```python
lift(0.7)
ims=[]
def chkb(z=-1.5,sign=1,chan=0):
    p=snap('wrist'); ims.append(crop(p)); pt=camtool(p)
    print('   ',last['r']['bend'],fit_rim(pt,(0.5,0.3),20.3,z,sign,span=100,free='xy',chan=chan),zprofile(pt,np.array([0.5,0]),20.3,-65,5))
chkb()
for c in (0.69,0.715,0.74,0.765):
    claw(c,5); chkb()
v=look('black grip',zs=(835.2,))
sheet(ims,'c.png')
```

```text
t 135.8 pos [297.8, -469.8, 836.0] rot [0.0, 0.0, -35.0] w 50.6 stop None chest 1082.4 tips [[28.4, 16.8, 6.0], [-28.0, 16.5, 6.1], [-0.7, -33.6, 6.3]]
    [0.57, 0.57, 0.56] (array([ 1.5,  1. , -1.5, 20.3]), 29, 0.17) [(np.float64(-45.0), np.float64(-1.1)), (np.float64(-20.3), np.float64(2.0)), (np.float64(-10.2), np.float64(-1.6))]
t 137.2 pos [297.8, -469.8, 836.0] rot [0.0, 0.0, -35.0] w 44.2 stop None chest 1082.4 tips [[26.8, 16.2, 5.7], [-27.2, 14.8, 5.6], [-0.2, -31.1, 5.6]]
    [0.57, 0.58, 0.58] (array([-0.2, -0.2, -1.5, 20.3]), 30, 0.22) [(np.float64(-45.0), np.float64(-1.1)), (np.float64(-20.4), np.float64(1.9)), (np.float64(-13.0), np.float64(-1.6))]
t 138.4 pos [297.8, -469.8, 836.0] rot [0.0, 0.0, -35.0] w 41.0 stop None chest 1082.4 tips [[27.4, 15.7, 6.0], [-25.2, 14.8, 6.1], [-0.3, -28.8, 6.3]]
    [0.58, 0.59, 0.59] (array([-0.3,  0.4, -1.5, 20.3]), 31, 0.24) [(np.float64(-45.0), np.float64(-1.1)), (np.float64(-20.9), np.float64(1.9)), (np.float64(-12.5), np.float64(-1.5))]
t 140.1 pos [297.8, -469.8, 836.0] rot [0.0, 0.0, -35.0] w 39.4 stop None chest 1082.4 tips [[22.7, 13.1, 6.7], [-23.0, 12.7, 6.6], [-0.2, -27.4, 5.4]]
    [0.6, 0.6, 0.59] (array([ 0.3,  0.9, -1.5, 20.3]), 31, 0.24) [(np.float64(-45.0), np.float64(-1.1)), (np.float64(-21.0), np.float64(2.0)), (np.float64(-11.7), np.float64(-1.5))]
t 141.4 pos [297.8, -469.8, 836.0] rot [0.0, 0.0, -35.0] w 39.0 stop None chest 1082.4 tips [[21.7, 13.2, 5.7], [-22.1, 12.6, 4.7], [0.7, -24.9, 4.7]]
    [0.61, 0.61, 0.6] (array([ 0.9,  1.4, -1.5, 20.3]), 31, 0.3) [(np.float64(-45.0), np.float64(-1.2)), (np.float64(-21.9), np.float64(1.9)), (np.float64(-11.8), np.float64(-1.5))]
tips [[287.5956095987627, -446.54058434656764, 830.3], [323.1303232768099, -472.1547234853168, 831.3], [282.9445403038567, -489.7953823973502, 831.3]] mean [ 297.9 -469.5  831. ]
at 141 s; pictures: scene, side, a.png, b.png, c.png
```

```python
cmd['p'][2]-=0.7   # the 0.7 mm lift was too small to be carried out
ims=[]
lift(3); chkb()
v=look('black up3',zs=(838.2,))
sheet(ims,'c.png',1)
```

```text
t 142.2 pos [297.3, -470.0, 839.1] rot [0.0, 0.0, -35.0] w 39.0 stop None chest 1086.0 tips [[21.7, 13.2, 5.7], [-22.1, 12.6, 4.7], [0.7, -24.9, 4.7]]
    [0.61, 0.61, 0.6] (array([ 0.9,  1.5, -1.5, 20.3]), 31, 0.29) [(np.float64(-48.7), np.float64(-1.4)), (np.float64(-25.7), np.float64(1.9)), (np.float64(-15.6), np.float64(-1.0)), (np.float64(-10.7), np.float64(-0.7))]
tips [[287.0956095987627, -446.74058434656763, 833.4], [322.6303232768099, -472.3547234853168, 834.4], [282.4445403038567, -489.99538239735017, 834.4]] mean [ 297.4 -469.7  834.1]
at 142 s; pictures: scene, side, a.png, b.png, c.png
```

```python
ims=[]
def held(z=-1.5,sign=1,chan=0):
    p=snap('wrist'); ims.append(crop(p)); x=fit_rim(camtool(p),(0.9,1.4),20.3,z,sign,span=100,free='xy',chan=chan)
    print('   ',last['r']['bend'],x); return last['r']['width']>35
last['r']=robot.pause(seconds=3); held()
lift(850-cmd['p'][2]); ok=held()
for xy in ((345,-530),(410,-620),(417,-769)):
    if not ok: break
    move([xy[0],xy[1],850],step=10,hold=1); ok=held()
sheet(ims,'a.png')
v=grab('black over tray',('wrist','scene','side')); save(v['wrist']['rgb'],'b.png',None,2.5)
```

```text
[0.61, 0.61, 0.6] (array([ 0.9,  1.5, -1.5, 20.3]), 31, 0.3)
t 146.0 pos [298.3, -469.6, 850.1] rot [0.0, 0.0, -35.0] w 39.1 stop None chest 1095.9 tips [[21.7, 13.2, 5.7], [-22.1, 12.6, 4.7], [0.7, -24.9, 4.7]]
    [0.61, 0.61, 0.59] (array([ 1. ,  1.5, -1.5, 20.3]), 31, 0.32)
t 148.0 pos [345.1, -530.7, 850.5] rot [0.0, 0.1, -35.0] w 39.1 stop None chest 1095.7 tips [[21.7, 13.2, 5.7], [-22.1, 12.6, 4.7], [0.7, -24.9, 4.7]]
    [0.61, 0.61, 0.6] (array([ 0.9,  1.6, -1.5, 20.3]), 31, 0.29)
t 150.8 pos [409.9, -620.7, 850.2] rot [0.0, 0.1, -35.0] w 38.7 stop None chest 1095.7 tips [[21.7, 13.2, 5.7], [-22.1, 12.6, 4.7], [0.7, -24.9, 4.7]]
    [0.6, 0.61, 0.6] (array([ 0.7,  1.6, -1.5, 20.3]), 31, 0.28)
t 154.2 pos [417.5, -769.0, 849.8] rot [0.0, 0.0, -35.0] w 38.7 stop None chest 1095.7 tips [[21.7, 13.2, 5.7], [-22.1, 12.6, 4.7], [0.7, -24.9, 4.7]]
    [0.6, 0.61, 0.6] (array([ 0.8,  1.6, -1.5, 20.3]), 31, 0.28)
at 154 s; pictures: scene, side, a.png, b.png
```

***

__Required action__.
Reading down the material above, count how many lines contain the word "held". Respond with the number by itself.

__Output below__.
4